Will an Economic Downturn Tank the Housing Market?
If concerns about an imminent recession have been on your mind, you're not alone. There has been widespread discussion about the possibility of a recession in the past couple of years, with many expressing worries that it could lead to a significant increase in the unemployment rate, potentially causing a surge in foreclosures reminiscent of events 15 years ago.
However, the most recent Economic Forecasting Survey by the Wall Street Journal (WSJ) brings a shift in perspective. For the first time in over a year, fewer than half (48%) of economists anticipate a recession within the next year:
"There is a notable shift in optimism among economists regarding the U.S. economy... The probability of a recession within the next year, which averaged at 54% in July, has now decreased to a more positive 48%. This marks the first time in over a year that the probability has fallen below the 50% threshold."
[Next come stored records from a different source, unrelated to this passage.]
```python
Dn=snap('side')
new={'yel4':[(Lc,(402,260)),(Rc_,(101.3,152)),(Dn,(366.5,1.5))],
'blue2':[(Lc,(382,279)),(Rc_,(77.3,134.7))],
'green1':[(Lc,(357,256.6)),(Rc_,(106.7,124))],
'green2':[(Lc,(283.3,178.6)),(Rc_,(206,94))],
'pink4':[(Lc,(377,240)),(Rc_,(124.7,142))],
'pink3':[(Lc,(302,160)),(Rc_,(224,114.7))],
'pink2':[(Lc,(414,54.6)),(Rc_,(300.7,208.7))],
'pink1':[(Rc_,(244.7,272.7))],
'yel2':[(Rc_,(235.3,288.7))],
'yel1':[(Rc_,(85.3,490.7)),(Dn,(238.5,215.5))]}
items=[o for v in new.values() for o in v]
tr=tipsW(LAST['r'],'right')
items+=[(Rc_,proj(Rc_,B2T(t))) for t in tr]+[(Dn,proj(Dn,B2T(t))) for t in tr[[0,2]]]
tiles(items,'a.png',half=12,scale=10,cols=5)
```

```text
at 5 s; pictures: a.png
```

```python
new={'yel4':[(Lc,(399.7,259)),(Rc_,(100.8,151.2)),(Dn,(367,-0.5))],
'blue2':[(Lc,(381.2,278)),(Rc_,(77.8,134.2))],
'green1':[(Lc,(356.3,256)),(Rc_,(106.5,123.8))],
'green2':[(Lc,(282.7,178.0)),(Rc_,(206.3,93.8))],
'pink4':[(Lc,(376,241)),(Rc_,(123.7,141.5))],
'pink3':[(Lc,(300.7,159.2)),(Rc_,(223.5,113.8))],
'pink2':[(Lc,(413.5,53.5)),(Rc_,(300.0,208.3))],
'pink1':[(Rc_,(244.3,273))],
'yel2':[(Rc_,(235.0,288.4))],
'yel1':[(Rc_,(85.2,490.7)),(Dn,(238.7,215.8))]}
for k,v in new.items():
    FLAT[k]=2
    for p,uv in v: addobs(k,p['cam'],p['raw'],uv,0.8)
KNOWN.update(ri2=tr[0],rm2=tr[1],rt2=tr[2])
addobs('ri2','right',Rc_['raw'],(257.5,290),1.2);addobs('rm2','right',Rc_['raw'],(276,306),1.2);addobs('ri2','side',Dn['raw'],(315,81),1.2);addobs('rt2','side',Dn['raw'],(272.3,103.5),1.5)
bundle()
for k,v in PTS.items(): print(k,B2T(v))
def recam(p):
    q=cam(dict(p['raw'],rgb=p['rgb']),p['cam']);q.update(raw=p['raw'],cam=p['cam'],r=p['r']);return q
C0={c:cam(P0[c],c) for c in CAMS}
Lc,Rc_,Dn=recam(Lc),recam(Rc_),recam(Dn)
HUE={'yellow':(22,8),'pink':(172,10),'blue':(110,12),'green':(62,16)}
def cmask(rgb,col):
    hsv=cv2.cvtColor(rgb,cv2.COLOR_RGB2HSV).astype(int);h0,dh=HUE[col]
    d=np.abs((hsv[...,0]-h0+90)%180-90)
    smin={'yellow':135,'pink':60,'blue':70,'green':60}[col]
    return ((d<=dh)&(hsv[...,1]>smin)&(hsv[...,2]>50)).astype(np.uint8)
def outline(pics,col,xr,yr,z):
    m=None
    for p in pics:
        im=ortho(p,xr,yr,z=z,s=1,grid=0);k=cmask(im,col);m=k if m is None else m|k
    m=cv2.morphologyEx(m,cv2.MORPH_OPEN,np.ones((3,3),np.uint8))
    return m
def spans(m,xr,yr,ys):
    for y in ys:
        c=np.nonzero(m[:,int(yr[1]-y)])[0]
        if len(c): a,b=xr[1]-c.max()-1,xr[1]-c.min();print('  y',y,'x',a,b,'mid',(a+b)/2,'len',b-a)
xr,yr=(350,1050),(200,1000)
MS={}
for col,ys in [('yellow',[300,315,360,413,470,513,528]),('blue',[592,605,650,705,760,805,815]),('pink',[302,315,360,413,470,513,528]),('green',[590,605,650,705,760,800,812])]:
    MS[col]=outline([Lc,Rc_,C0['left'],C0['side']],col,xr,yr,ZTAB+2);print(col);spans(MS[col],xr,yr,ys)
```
With more than half of these experts no longer foreseeing a recession in the coming year, it follows logically that they also anticipate a more stable unemployment rate. The graph below utilizes data from the same WSJ survey to illustrate precisely what economists predict for the unemployment rate over the next three years (refer to the graph below):
If the predictions of these experts prove accurate, a greater number of individuals will find themselves unemployed in the approaching year. The impact of job losses, regardless of their nature, is profoundly distressing for those affected and their families.
Yet, the pivotal question at hand is whether these job losses will be substantial enough to trigger a cascade of foreclosures, potentially leading to a collapse in the housing market. Drawing insights from historical data provided by Macrotrends and the Bureau of Labor Statistics (BLS), the answer appears to be in the negative. This is due to the fact that the current unemployment rate is hovering near its all-time lows, as depicted in the graph below:
As indicated by the orange bar in the graph, the historical average unemployment rate dating back to 1948 stands at 5.7%. In contrast, the red bar illustrates that during the immediate aftermath of the 2008 financial crisis, the average unemployment rate spiked to 8.3%. Notably, both of these historical averages surpass the current unemployment rate, represented by the blue bar.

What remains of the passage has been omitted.